De igual forma, há muitos anos, também, de vez em quando, alguém se lembrava de dizer que a blogosfera tinha acabado. Mas ela continuava lá, nesse e nos dias seguintes. Ultimamente já ninguém faz esse tipo de anúncio o que pode levar a questionar se a blogosfera morreu, se está em coma ou se está viva. A primeira vez que me recordo de tal anúncio deve ter sido em 2007 ou 2008, a propósito de um encontro de bloggers portugueses: era um dos temas a abordar. Por essa altura eu mantinha o blogue Palavras-Cruzadas e outros blogues, e já tinha enterrado uns quantos, inclusivé o primeiro, baptizado Furor scribendi, o que significa mania de escrever, talvez por ter achado o título demasiado rebuscado. Guardei alguns dos textos: são as primeiras entradas do Palavras-Cruzadas onde encontro a menção "retirado de blogue extinto", ou qualquer coisa assim.
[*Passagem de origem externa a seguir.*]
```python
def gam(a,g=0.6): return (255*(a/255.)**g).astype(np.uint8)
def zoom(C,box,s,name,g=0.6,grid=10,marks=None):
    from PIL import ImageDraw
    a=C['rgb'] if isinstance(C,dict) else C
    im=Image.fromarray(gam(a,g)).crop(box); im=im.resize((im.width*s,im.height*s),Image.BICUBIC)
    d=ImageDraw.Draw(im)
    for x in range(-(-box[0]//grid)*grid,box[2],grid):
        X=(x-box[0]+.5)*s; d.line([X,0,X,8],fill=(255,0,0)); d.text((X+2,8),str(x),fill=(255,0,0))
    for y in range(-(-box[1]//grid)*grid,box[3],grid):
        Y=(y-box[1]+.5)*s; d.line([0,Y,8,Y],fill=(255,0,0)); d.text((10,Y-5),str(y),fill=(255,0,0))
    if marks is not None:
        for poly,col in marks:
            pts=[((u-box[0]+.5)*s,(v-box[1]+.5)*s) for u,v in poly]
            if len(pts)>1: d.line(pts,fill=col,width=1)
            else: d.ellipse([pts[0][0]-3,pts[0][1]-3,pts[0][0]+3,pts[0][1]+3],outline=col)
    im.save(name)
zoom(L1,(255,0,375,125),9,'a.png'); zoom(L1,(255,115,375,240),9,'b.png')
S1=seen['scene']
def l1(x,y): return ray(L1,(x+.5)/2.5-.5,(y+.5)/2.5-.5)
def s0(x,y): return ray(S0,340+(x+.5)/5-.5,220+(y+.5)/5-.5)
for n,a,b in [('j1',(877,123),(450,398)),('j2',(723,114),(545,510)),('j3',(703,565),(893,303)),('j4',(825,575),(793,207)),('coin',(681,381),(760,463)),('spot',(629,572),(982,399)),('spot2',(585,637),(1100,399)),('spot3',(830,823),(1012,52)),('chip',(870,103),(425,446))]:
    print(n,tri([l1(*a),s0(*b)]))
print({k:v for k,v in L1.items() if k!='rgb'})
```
Lia-se, então, em 2008, na Wired: "Escrever um blog hoje não é a ideia brilhante que foi há quatro anos. A blogosfera, outrora um oásis refrescante de auto-expressão despretensiosa e pensamento inteligente, foi inundada por um tsunami de disparates pagos. Jornalistas baratos e campanhas de marketing clandestinas abafam agora as vozes autênticas dos amadores artesãos das palavras. É quase impossível ser notado, excepto por dissidentes. E para quê incomodar-se? O tempo que leva para criar uma prosa de blogue perspicaz e espirituosa é melhor empregue para expressar-se no Flickr, no Facebook ou no Twitter."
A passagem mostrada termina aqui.